NK cell and IFN signatures are positive prognostic biomarkers for resectable pancreatic cancer.

Biochem Biophys Res Commun 2018 01 15;495(2):2058-2065. Epub 2017 Dec 15.

Hepato-Biliary-Pancreatic Surgery Division, Department of Surgery, Graduate School of Medicine, The University of Tokyo, Bunkyo-ku, Tokyo 113-8655, Japan; National Center for Global Health and Medicine, Shinjuku-ku, Tokyo 162-8655, Japan.

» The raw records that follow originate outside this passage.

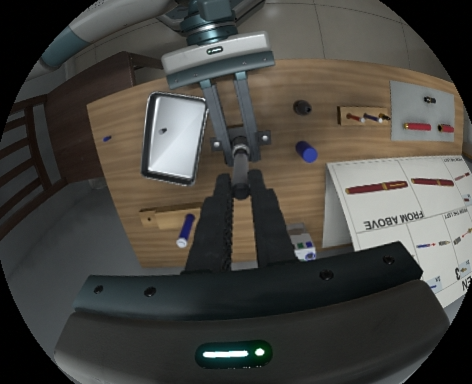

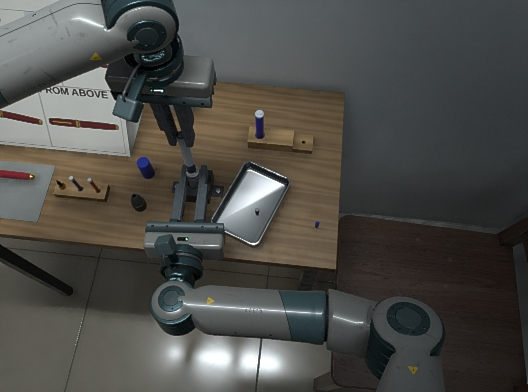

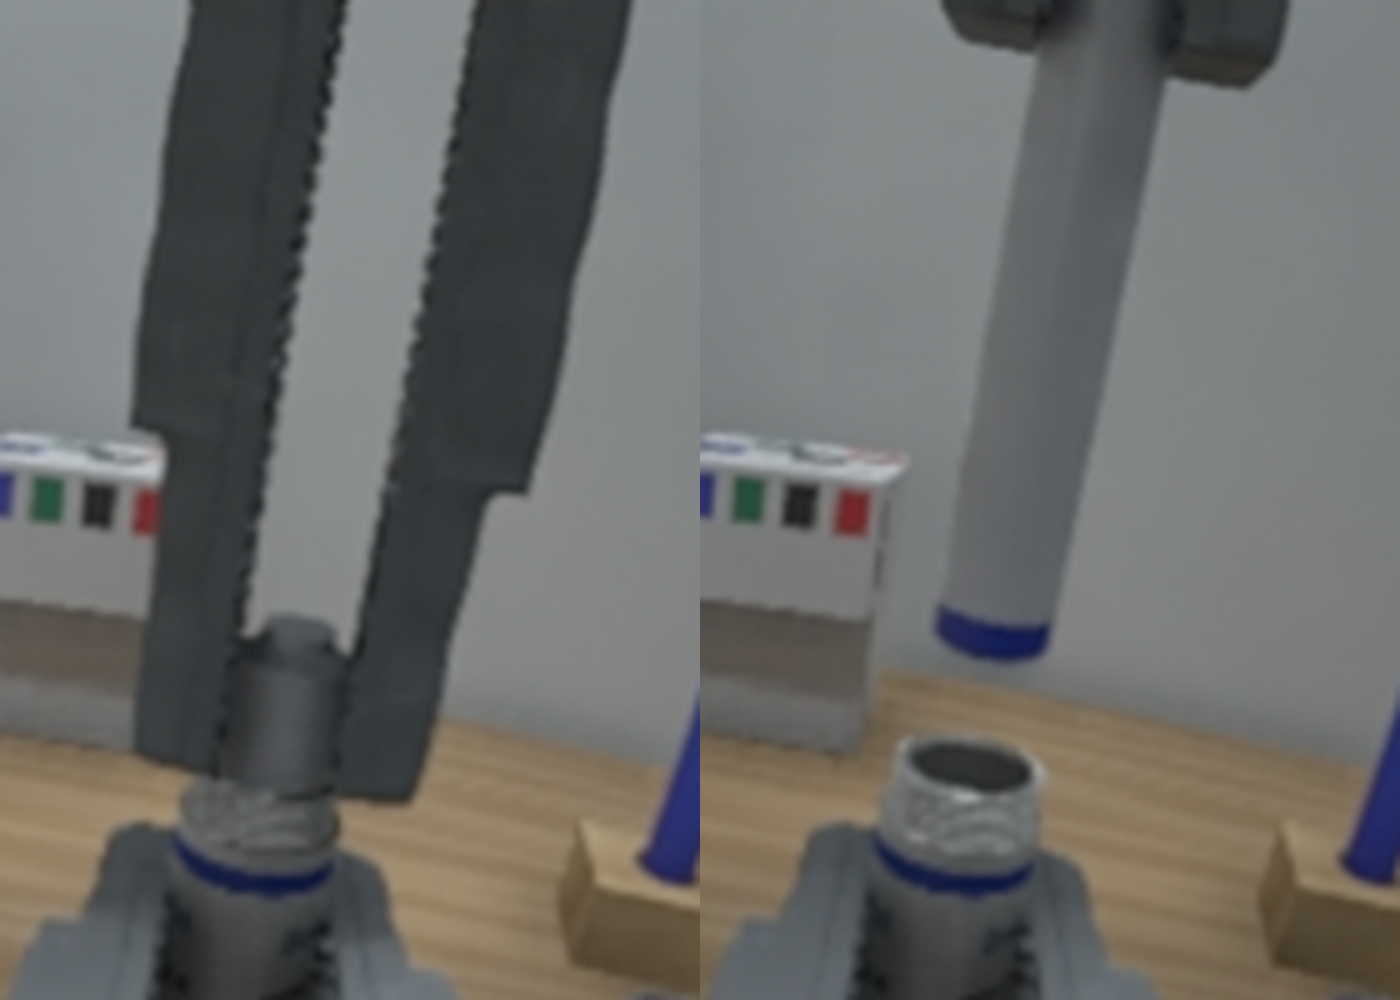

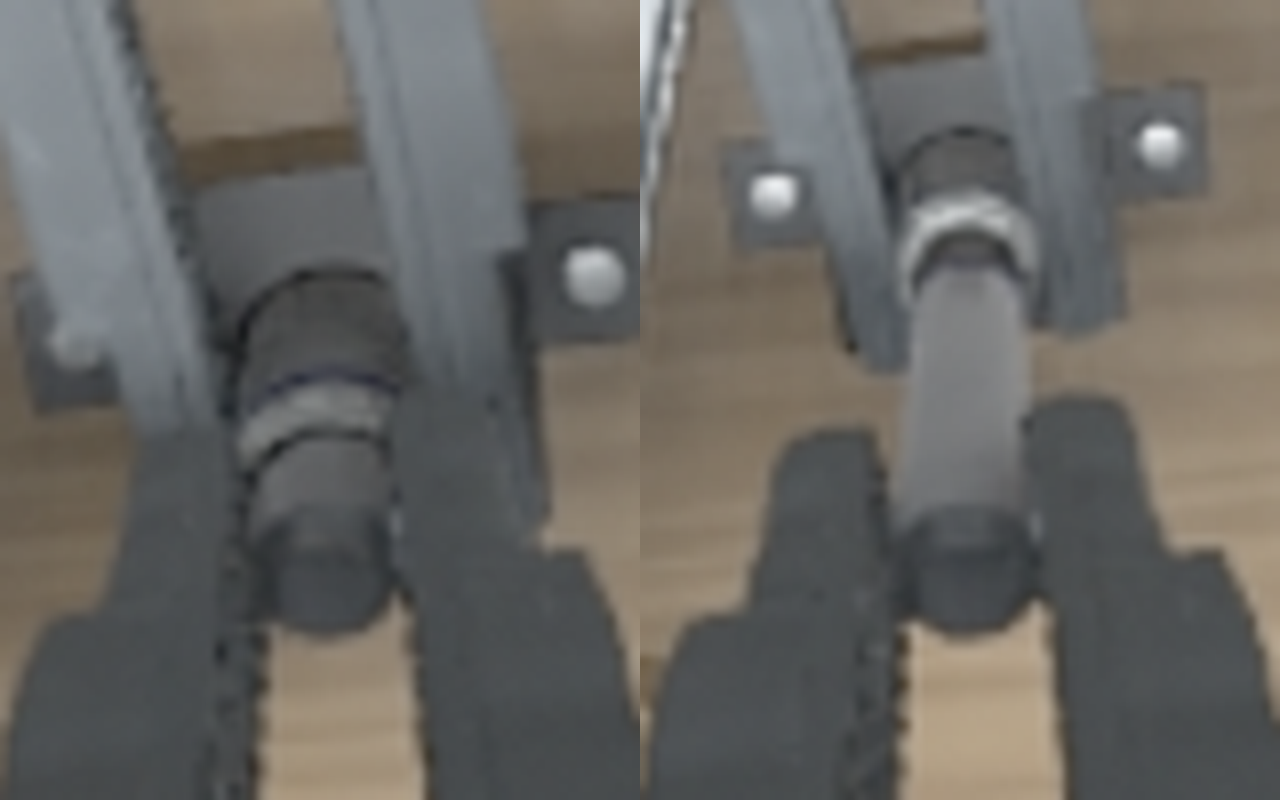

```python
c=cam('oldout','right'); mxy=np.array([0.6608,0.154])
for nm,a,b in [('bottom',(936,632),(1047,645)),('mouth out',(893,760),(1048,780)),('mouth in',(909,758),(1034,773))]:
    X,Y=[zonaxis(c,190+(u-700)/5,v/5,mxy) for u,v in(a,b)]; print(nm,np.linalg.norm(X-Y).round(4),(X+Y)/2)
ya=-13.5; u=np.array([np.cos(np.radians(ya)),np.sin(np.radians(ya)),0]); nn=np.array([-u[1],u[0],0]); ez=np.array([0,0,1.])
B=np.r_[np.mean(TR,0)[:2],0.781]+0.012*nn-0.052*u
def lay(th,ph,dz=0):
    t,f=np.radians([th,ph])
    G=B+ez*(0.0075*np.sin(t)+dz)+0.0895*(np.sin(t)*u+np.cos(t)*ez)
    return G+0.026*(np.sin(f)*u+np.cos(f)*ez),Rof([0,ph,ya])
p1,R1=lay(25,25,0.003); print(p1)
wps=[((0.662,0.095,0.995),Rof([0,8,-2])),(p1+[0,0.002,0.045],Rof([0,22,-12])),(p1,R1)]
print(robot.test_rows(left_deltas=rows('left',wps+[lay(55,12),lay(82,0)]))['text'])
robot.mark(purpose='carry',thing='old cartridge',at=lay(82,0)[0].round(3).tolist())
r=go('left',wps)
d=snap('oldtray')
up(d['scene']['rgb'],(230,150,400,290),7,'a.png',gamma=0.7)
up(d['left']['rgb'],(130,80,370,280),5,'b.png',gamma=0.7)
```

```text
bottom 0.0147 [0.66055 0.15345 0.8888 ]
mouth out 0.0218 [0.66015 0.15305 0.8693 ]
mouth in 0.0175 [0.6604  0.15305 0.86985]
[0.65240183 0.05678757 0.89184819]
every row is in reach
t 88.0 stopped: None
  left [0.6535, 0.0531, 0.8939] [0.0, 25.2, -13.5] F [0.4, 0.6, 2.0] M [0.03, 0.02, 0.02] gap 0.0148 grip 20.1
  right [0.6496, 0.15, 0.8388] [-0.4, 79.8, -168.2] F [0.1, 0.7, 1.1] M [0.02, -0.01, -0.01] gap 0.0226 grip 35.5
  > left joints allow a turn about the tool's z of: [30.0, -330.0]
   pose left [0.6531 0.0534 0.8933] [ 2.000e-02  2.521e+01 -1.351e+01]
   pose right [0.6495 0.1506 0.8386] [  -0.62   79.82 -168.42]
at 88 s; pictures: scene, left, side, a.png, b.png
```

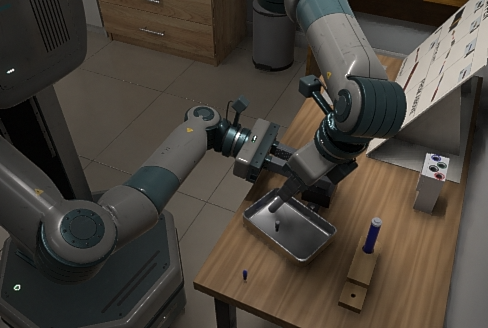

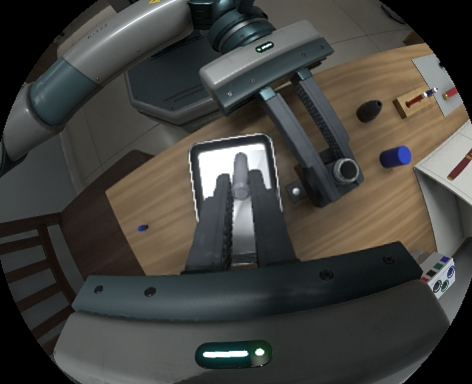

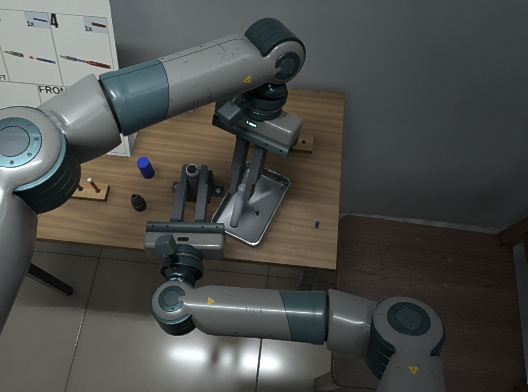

To establish prognostic biomarkers and to identify potential novel therapeutic targets, we performed integrative immunomonitoring of blood and tumor in patients with resectable pancreatic cancer. Flow cytometry (FC) was employed for phenotyping immune cells, multiplex bead assays for plasma cytokine and chemokine determination, and RNA-Seq for the analysis of gene expression in the tumor. Nineteen pancreatic cancer patients were stratified into those with longer or shorter than median recurrence-free survival after surgery (median, 426 days). There were no significant differences between the two groups for clinical parameters including age, sex, surgical procedure, stage, or postoperative adjuvant therapy. However, we found that the percentages of NK cells as assessed by FC in peripheral blood mononuclear cells were higher in patients with late recurrence (P = .037). RNA-Seq data indicated no differences in the amount of immune cells or stromal cells between the two groups, although NK cells in the tumor did tend to be higher in patients with late recurrence (P = .058). Type I and II IFN signatures were enriched in late-recurring tumors (FDR q-value <0.001), while genes related to KRAS signaling and the epithelial mesenchymal transition (EMT) were enriched in early recurrence. We conclude that tumor-intrinsic properties of metastasis and recurrence influence prognosis, whereas NK cells that might contribute to prevent metastasis are associated with longer recurrence-free survival. Therefore, enhancement of NK cell activity and inhibition of the EMT and KRAS signaling might represent appropriate therapeutic targets following surgical resection of pancreatic cancer.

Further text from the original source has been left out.